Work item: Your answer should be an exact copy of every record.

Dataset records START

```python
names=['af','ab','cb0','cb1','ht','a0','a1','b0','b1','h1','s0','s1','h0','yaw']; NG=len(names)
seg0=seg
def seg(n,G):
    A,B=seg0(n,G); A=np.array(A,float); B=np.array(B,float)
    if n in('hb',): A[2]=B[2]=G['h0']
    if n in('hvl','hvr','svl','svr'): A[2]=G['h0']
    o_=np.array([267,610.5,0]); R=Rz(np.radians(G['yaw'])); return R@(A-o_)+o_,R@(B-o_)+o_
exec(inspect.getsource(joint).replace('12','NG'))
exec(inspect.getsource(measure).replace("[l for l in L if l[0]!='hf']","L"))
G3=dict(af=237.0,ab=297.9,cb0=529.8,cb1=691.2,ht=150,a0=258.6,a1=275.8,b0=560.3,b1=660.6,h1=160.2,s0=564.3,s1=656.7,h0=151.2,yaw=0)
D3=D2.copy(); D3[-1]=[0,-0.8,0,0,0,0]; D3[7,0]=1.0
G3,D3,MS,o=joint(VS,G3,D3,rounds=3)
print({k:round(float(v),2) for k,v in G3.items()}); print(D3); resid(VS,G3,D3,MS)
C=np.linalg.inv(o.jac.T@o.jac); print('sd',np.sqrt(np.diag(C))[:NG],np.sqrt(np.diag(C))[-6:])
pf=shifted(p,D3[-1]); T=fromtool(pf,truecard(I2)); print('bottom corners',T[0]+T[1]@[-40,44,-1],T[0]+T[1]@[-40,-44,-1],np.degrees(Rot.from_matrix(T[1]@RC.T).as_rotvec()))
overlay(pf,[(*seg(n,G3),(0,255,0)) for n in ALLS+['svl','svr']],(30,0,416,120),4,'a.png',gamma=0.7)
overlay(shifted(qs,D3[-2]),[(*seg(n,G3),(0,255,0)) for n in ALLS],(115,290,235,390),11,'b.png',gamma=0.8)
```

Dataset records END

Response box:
```python
names=['af','ab','cb0','cb1','ht','a0','a1','b0','b1','h1','s0','s1','h0','yaw']; NG=len(names)
seg0=seg
def seg(n,G):
    A,B=seg0(n,G); A=np.array(A,float); B=np.array(B,float)
    if n in('hb',): A[2]=B[2]=G['h0']
    if n in('hvl','hvr','svl','svr'): A[2]=G['h0']
    o_=np.array([267,610.5,0]); R=Rz(np.radians(G['yaw'])); return R@(A-o_)+o_,R@(B-o_)+o_
exec(inspect.getsource(joint).replace('12','NG'))
exec(inspect.getsource(measure).replace("[l for l in L if l[0]!='hf']","L"))
G3=dict(af=237.0,ab=297.9,cb0=529.8,cb1=691.2,ht=150,a0=258.6,a1=275.8,b0=560.3,b1=660.6,h1=160.2,s0=564.3,s1=656.7,h0=151.2,yaw=0)
D3=D2.copy(); D3[-1]=[0,-0.8,0,0,0,0]; D3[7,0]=1.0
G3,D3,MS,o=joint(VS,G3,D3,rounds=3)
print({k:round(float(v),2) for k,v in G3.items()}); print(D3); resid(VS,G3,D3,MS)
C=np.linalg.inv(o.jac.T@o.jac); print('sd',np.sqrt(np.diag(C))[:NG],np.sqrt(np.diag(C))[-6:])
pf=shifted(p,D3[-1]); T=fromtool(pf,truecard(I2)); print('bottom corners',T[0]+T[1]@[-40,44,-1],T[0]+T[1]@[-40,-44,-1],np.degrees(Rot.from_matrix(T[1]@RC.T).as_rotvec()))
overlay(pf,[(*seg(n,G3),(0,255,0)) for n in ALLS+['svl','svr']],(30,0,416,120),4,'a.png',gamma=0.7)
overlay(shifted(qs,D3[-2]),[(*seg(n,G3),(0,255,0)) for n in ALLS],(115,290,235,390),11,'b.png',gamma=0.8)
```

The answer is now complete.